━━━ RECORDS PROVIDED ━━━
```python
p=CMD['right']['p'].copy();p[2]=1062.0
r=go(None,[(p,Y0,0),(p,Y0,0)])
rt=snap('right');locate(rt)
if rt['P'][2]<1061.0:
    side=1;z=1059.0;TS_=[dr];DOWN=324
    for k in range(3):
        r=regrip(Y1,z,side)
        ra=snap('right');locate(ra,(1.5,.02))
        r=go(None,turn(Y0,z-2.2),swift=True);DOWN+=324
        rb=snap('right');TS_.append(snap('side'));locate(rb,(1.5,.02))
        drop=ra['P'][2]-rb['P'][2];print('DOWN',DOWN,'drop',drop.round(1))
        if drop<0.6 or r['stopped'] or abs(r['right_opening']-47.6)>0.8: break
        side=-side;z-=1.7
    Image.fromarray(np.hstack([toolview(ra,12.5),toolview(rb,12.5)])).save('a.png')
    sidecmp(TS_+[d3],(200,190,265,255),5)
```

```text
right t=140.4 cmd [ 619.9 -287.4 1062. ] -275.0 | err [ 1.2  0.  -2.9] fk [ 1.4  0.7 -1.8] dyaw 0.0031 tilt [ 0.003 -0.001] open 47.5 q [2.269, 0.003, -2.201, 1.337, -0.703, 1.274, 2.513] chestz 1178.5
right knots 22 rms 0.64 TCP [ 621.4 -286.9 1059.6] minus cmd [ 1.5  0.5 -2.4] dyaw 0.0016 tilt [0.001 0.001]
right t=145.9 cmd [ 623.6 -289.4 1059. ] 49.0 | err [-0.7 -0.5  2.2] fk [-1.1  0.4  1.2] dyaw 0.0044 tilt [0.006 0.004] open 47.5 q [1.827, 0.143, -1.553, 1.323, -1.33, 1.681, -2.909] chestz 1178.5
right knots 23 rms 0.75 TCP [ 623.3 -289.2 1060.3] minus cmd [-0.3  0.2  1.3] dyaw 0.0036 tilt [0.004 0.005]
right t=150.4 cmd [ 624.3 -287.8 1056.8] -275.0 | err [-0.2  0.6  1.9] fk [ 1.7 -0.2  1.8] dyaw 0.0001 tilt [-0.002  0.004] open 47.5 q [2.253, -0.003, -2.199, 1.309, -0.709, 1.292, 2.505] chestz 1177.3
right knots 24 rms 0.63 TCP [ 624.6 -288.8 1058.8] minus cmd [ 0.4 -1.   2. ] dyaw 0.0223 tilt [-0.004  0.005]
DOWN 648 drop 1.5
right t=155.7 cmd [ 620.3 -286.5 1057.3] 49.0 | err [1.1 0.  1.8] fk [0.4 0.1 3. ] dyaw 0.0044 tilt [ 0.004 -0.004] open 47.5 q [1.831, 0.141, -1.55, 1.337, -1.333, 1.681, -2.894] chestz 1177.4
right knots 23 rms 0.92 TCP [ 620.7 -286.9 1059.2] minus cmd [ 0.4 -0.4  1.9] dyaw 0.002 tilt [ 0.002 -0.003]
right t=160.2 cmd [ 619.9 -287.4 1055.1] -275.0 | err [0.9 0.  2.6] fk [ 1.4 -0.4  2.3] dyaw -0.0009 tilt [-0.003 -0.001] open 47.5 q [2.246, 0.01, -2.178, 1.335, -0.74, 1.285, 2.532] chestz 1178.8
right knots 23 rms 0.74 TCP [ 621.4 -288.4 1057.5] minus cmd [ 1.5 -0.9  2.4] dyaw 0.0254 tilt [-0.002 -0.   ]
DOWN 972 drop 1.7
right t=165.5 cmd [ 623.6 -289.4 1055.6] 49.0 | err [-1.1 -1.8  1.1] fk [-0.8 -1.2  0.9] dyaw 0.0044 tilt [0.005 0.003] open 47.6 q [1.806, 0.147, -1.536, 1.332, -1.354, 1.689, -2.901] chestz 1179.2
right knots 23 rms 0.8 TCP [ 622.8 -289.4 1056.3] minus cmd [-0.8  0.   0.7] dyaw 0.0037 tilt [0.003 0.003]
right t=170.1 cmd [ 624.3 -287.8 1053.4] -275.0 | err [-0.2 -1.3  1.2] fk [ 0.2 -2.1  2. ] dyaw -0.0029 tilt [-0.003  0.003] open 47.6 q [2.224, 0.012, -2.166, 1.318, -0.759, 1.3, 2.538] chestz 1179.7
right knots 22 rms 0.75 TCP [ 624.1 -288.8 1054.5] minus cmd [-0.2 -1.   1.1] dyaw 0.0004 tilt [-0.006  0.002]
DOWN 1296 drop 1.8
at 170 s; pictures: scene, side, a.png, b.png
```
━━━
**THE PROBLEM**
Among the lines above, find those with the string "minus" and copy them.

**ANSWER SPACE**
right knots 22 rms 0.64 TCP [ 621.4 -286.9 1059.6] minus cmd [ 1.5  0.5 -2.4] dyaw 0.0016 tilt [0.001 0.001]
right knots 23 rms 0.75 TCP [ 623.3 -289.2 1060.3] minus cmd [-0.3  0.2  1.3] dyaw 0.0036 tilt [0.004 0.005]
right knots 24 rms 0.63 TCP [ 624.6 -288.8 1058.8] minus cmd [ 0.4 -1.   2. ] dyaw 0.0223 tilt [-0.004  0.005]
right knots 23 rms 0.92 TCP [ 620.7 -286.9 1059.2] minus cmd [ 0.4 -0.4  1.9] dyaw 0.002 tilt [ 0.002 -0.003]
right knots 23 rms 0.74 TCP [ 621.4 -288.4 1057.5] minus cmd [ 1.5 -0.9  2.4] dyaw 0.0254 tilt [-0.002 -0.   ]
right knots 23 rms 0.8 TCP [ 622.8 -289.4 1056.3] minus cmd [-0.8  0.   0.7] dyaw 0.0037 tilt [0.003 0.003]
right knots 22 rms 0.75 TCP [ 624.1 -288.8 1054.5] minus cmd [-0.2 -1.   1.1] dyaw 0.0004 tilt [-0.006  0.002]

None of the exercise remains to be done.